呻吟語 / 内篇・談道・才は誠より出づ
誠與才合,畢竟是兩個,原無此理。蓋才自誠出,才不出於誠算不得個才,誠了自然有才。今人不患無才,只是討一誠字不得。
新字:誠与才合,畢竟是両個,原無此理。蓋才自誠出,才不出於誠算不得個才,誠了自然有才。今人不患無才,只是討一誠字不得。
書き下し
誠と才と合すれば、畢竟是れ兩個にして、原と此の理無し。蓋し才は誠より出づ。才の誠より出でざるは才と算へ得ず。誠なれば自然に才有り。今人才無きを患へず、只だ是れ一の誠の字を討ね得ざるなり。
現代語訳
誠と才能を合わせようとするのは、それを二つの物と見ているからで、もともとそんな理屈はありません。才能は誠から出てくるものです。誠から出ていない才能は才能とは数えられません。誠であれば自然に才能はそなわります。

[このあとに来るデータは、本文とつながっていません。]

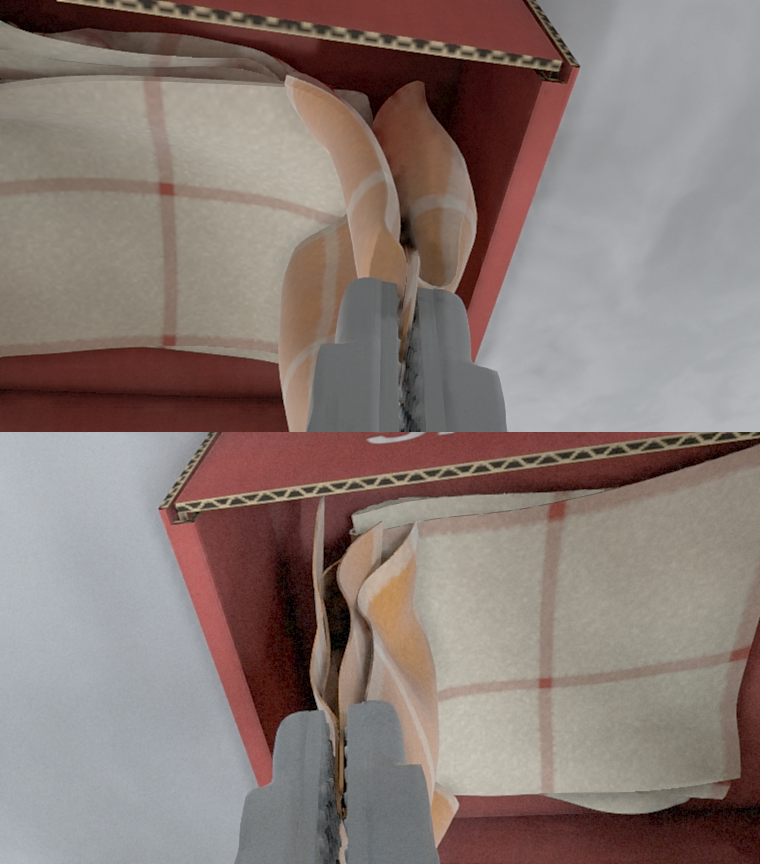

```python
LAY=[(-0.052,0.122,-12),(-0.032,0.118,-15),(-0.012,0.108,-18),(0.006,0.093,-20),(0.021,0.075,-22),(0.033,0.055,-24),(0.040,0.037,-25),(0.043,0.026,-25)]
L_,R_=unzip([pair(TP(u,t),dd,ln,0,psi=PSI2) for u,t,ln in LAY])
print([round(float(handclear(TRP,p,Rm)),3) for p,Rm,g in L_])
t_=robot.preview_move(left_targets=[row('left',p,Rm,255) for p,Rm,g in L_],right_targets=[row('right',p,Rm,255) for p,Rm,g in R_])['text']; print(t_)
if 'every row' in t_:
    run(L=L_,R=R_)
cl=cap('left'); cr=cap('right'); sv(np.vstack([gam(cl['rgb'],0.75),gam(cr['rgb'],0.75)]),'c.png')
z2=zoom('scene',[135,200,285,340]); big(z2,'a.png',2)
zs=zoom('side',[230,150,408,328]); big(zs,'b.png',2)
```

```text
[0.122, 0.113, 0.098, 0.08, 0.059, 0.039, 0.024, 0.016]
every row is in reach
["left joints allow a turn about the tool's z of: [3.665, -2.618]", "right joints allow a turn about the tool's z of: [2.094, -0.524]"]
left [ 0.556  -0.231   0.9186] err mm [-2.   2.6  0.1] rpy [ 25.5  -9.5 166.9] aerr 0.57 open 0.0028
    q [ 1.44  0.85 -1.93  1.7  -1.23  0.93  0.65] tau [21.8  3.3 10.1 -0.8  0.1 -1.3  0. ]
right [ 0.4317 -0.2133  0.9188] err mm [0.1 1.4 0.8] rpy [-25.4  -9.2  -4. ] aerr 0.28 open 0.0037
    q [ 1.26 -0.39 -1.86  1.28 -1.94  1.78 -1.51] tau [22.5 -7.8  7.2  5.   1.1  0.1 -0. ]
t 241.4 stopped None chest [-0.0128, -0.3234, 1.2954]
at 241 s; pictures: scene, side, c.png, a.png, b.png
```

今の人は才能が無いことを心配していますが、ただ誠の一字を見つけられずにいるのです。
解説
誠実さと能力を足し算で考えるのをやめよ、という段です。才は誠から生えてくる枝であって、別の木ではない。だから誠でない人の器用さは、そもそも才の勘定に入らないと言い切ります。最後の一行が現代にも刺さります。人は能力不足を嘆いて研修や資格に走りますが、本当に見つかっていないのは誠のほうだ、という診断です。